Criteri relativi alla trasmissione dei prospetti informativi da parte dei datori di lavoro soggetti alla disciplina in materia di assunzioni obbligatorie di cui alla legge 12 marzo 1999, n. 68, recante: 'Norme per il diritto al lavoro dei disabili'.
Decreto Ministeriale

IL MINISTRO DEL LAVORO
E DELLA PREVIDENZA SOCIALE Visto l’art. 9, comma 6, della legge
12 marzo 1999, n. 68, che impone ai datori di lavoro pubblici e
privati di inviare agli uffici competenti un prospetto dal quale
risultino il numero complessivo dei lavoratori dipendenti, il numero e
i nominativi dei lavoratori computabili nella quota di riserva in
favore dei lavoratori beneficiari della disciplina in materia di
assunzioni obbligatorie, nonché i posti di lavoro e le mansioni
disponibili per i lavoratori disabili;
Visto il medesimo art. 9, comma 6, che rimette ad un decreto del
Ministro del lavoro e della previdenza sociale la determinazione della
periodicità dell’invio dei suddetti prospetti, nonché l’individuazione
di ulteriori informazioni, da inserire nei prospetti medesimi, per
l’applicazione della disciplina sulle assunzioni obbligatorie;
Sentita la conferenza unificata di cui all’art. 8 del decreto
legislativo 28 agosto 1997, n. 281, che ha espresso parere favorevole
sullo schema di provvedimento nella seduta del 4 novembre 1999;
Decreta: Art. 1
Oggetto del decreto 1. Ai sensi dell’art. 9, comma 6, della
legge 12 marzo 1999, n. 68, il presente decreto disciplina la
periodicità dell’invio dei prospetti informativi, da parte dei datori
di lavoro pubblici e privati soggetti agli obblighi di cui alla citata
legge, al competente servizio individuato dalle regioni ai sensi
dell’art. 4 del decreto legislativo 23 dicembre 1997, n. 469, di
seguito denominato “servizio”, nonché le informazioni che i suddetti
prospetti devono contenere oltre a quelle individuate dal citato comma
6. Art. 2
Periodicità dell’invio dei prospetti 1. Entro il 31 gennaio di
ciascun anno, i datori di lavoro di cui all’art. 1 con sede unica
trasmettono al servizio presso cui sono istituiti gli elenchi dei
lavoratori disabili per gli avviamenti al lavoro, anche per via
telematica ed anche per il tramite delle associazioni cui aderiscono,
i prospetti informativi di cui al presente decreto.

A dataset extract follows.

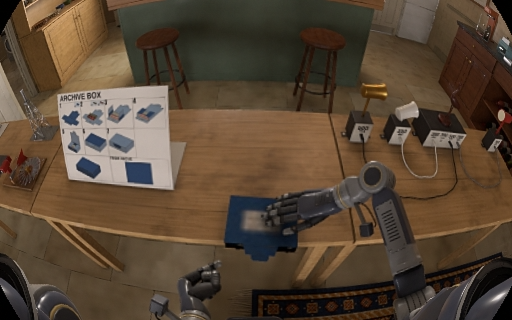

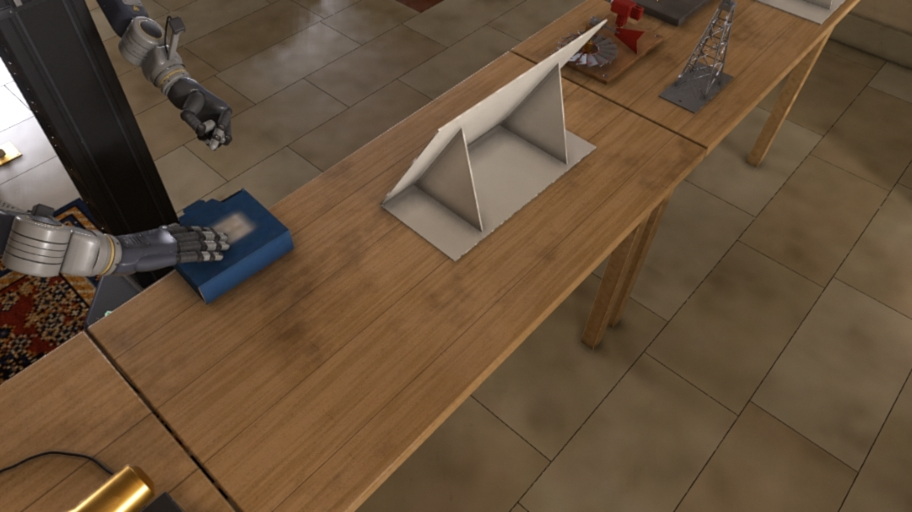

I datori di lavoro
che hanno sedi in più province
della stessa regione o di regioni diverse, trasmettono i suddetti
prospetti separatamente al servizio territorialmente competente per
ciascuna sede, come sopra individuato, e complessivamente al servizio
competente per il territorio in cui si trova la sede legale.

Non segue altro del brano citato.